Не помню как, но добрался я куда следовало: Ситэ, спальная часть города, вотчина каштанов, блок F, апартаменты 21. Я снимал угол на четвертом этаже одного из тех муниципальных, сдававшихся в наем домов, что были построены на месте и вместо бараков, во время войны дававших пристанище пленным немцам, а чуть погодя — итальянским и польским иммигрантам, работавшим на шахтах. Немцы — те расплачивались за свою неотступную, омраченную плодящим смерть безумием мечту об экспансии, рабочие же так и не поняли причин обрушившейся на них кары.

Что бы там ни было, ведь в нищете, как в нищете, но все они, лишенные глубинных, родных корней, а таковой была и наша семья, жили как в фаланстере — общим, одним на всех, достоянием была надежда на лучшие времена, наступившие далеко не у каждого.

Теперь, пролетарии имеют прочный кров над головой. Только вот, создававшие его архитекторы вряд ли могут претендовать на звание «радетелей неимущих», что явствует из вида сгрудившихся блочных коробок, выкрашенных к тому же в один и тот же грязно-оливковый, дополняющий убожество их эстетики цвет.

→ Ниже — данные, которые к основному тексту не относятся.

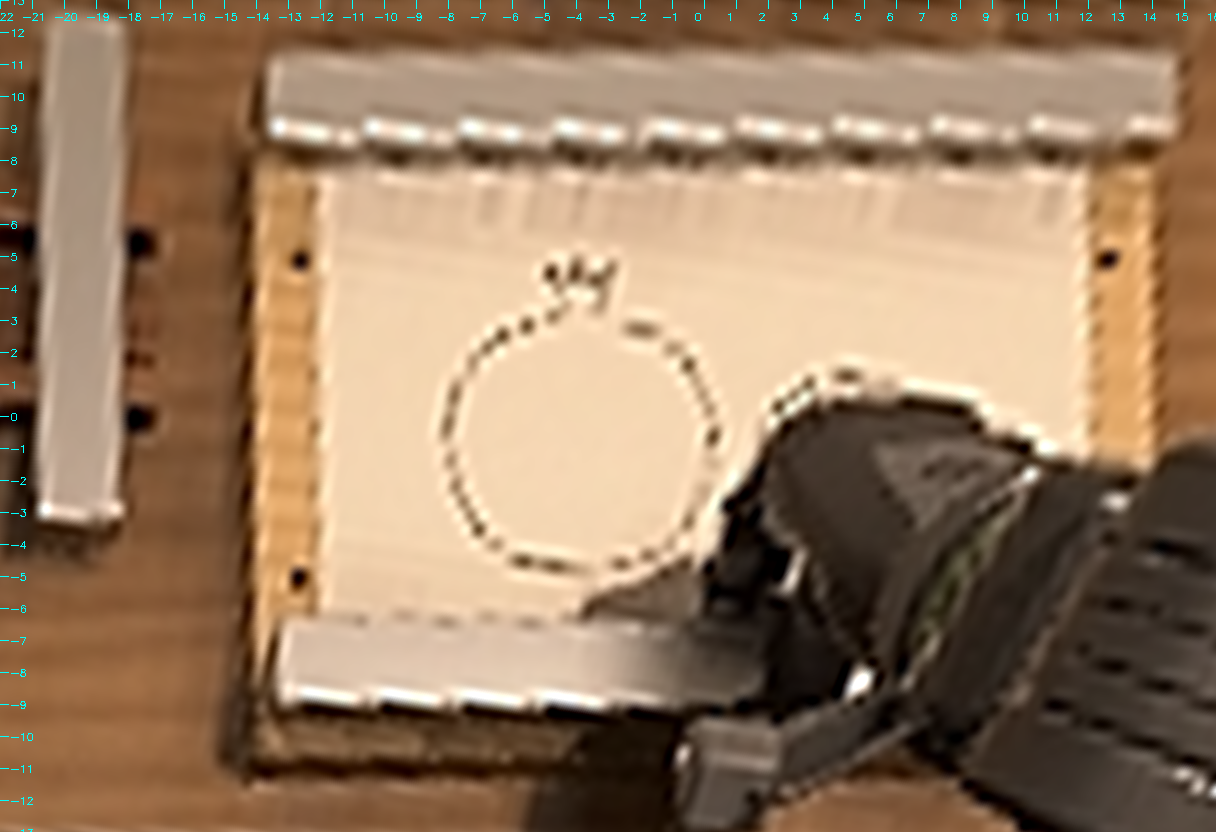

А в противовес грубости внешних стен, разделяющие апартаменты внутренние перегородки сооружены видимо из папиросной бумаги — даже думать здесь нужно с предосторожностью, когда спит сосед, ну, а если вам придётся маковку почесать, тут уж возмущается всё сообщество.

В новом этом загоне вновь обманутый бедняк мстил, он повсюду рисовал, на фасадах, в подъездах, на стенах лифтов. Порой, «сытость его всем этим по горло» приобретала вполне осязаемую форму дряблой, смрадной кучи прямо на ступенях общей лестницы. В конце концов веревочка свилась, порочный круг замкнулся — никто, кроме тех, кому делать это доводилось вынужденно, не осмеливался совать свой нос в Ситэ. Кто послабее, подыскал себе место на стороне, дабы не увязнуть в какой-либо скверной истории, или же явно не божественного толка комедии, в которой Господь заруливает в кювет, а смерть кружит в ослепительно ярком танце, перед тем как увлечь за собой на край неба и пригвоздить там к позорному столбу, под невыносимо палящим солнцем. И всякого тут всяк боится. И исцарапаны здесь стены, на которых один тайком изобразил надежду, другой взбунтовался и выплеснул всю свою ненависть в изобилие умственного уродства — не признающего ни стыда, ни совести граффити. Кончилось тем, что о Ситэ стали говорить, как о гетто.